Przerabiałem kilka leków które pomagały mniej lub bardziej w tym hydroksyzyna (działała raczej słabo), cloranxen, xanax, i jeszcze jeden którego nazwy nie pamiętam, leki brałem tylko w sytuacji kryzysowej, ale zawsze staram się wychodzić z nimi w domu ponieważ czuję się wtedy bezpieczniej, że mam jakąś drogę ucieczki w razie czego, choć staram się radzić sobie z tymi atakami samemu, mówiąc sobie "przecież wszystkie wyniki mam pozytywne, każdy mi mówi, że to nerwica, jest dużo ludzi którzy mają takie same objawy i żyją z tym już lata", po każdym ataku staram się analizować co mi było, jak było źle, i że przecież przeżyłem i czuję się już lepiej.
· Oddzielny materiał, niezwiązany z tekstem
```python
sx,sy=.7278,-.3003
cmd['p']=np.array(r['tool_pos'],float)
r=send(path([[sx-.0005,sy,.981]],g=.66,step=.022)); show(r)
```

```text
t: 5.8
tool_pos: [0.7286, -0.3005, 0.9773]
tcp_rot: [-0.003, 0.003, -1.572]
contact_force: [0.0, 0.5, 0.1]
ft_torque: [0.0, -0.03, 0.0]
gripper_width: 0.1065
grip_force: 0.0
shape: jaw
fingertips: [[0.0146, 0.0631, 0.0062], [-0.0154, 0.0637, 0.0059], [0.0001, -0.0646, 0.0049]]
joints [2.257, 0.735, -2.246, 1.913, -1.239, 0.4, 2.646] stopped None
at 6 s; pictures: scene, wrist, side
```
Mam trochę stresu w pracy, i ogólnie w życiu (jak każdy), kilka ostatnich lat było dla mnie dość stresujące, choć z zewnątrz nie daje po sobie poznać, że coś jest nie tak to wewnątrz praktycznie cały czas mam uczucie ciśnienia, roztrzęsienia, niepokoju z którym jakoś sobie radzę, ale strasznie mnie to męczy.
Obecnie nie przebywam w kraju i trochę ciężko sięgnąć po pomoc lekarską dlatego chciałbym zapytać was o wszelakie rady oraz zachęcić do dzielenia się swoimi doświadczeniami i objawami.